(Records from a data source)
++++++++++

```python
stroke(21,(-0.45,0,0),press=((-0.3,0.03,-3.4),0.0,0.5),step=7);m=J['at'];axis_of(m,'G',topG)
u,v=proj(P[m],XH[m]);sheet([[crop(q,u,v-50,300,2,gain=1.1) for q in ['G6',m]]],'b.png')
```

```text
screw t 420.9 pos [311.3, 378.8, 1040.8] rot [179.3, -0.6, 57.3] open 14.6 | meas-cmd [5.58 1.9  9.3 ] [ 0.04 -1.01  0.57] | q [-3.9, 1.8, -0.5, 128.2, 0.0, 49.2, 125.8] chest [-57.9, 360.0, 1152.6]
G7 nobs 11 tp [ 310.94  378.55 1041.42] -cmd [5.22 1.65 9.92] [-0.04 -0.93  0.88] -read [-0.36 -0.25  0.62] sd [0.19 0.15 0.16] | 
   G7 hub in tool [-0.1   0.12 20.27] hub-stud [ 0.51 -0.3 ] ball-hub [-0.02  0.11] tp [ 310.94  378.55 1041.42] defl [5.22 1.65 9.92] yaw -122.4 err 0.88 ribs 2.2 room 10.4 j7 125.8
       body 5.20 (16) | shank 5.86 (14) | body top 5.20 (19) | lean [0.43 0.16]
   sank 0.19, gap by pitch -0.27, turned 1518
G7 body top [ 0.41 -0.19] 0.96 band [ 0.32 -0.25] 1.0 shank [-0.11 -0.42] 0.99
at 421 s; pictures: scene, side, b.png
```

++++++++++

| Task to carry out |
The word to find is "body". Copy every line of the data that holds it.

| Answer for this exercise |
       body 5.20 (16) | shank 5.86 (14) | body top 5.20 (19) | lean [0.43 0.16]
G7 body top [ 0.41 -0.19] 0.96 band [ 0.32 -0.25] 1.0 shank [-0.11 -0.42] 0.99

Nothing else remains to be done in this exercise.